It’s a Question of Balance.

I recently encountered a primary care concierge doctor, with otherwise excellent credentials, who claims he limits his total patient panel to 250 patients. He spends two to three hours or more on the first patient visit and at least an hour or two on subsequent visits.  These are all people under age 65, so I doubt they are particularly complex.

I laughed. Concierge practices limit the size of their patient panels, but this sounds ridiculous!

We hear a lot about primary care being overwhelmed with visits that are too short.  Doctors complain they are seeing too many patients with too much stuff to address.  A typical primary care practice now has a panel of several thousand patients.

There is another angle here, though.

More than thirty-five years ago, when I was applying to residencies, I read the brochure from a prestigious, yet brutal, training program at a major university medical center.  The opening letter promised “You will have too much to do and not enough time to do it.  You will learn to be efficient and do what is necessary.”  Another residency program had an on-call schedule of every other night.  In those days, that meant you worked for 36 solid hours and then you went home to shower and collapse for 12 hours before starting another 36-hour shift.  “The only problem with every other night call,” joked the residents, “is you only get to admit half the patients in the hospital.”
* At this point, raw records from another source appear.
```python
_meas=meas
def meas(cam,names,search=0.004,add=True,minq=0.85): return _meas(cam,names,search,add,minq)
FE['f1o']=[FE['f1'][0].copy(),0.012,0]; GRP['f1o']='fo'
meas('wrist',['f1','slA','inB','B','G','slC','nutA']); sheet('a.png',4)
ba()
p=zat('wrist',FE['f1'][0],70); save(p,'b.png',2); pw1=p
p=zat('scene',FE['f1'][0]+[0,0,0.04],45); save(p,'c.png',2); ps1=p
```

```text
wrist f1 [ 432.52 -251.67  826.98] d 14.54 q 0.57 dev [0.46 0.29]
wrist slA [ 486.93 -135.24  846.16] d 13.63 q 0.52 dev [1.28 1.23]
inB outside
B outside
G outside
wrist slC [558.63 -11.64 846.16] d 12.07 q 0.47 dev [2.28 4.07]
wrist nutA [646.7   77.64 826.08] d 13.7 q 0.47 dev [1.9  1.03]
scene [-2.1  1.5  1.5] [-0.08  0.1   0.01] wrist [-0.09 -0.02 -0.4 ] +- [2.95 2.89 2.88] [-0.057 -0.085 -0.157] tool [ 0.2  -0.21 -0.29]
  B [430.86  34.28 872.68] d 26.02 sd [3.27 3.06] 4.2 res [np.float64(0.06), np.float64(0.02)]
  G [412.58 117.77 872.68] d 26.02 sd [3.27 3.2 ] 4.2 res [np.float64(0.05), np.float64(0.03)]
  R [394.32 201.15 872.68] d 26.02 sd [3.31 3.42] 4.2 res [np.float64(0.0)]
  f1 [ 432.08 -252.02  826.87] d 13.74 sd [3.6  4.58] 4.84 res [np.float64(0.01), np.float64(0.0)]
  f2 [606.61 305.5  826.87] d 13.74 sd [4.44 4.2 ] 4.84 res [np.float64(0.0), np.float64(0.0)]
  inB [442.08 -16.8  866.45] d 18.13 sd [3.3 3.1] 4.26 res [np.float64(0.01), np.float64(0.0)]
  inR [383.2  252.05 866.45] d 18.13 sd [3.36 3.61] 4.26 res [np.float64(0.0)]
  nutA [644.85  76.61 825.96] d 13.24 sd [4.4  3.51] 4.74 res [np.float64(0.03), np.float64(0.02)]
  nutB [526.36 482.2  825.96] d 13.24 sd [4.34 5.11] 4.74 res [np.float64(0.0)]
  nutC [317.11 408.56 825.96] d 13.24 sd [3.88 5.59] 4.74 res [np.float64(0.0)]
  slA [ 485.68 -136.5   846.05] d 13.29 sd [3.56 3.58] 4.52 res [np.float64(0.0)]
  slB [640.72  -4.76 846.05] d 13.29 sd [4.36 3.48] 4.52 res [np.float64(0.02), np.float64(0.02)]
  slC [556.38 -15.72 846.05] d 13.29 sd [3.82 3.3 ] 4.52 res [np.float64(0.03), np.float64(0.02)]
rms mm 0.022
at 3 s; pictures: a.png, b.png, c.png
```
Today, residency is still tough, but we finally learned such insane training was dangerous to patients and doctors.

However, it raises a question:  Which is safer?  Twelve minutes per visit or three hours?

What kind of surgeon do you want?  Do you want a surgeon who does two gallbladder operations per year or one who does sixty?

What kind of internist do you want?  Do you want an internist who has evaluated two people for dyspnea in the past year or a doctor who has seen sixty patients with a variety of causes of dyspnea in the last few months?

The harsh reality is skill needs practice and repetition.  Think how many times you were surprised by a diagnosis you had not considered.  I bet you did not repeat the same mistake.

There is a balance.  Too few patients and you get dumb.  Too many patients and you get overwhelmed.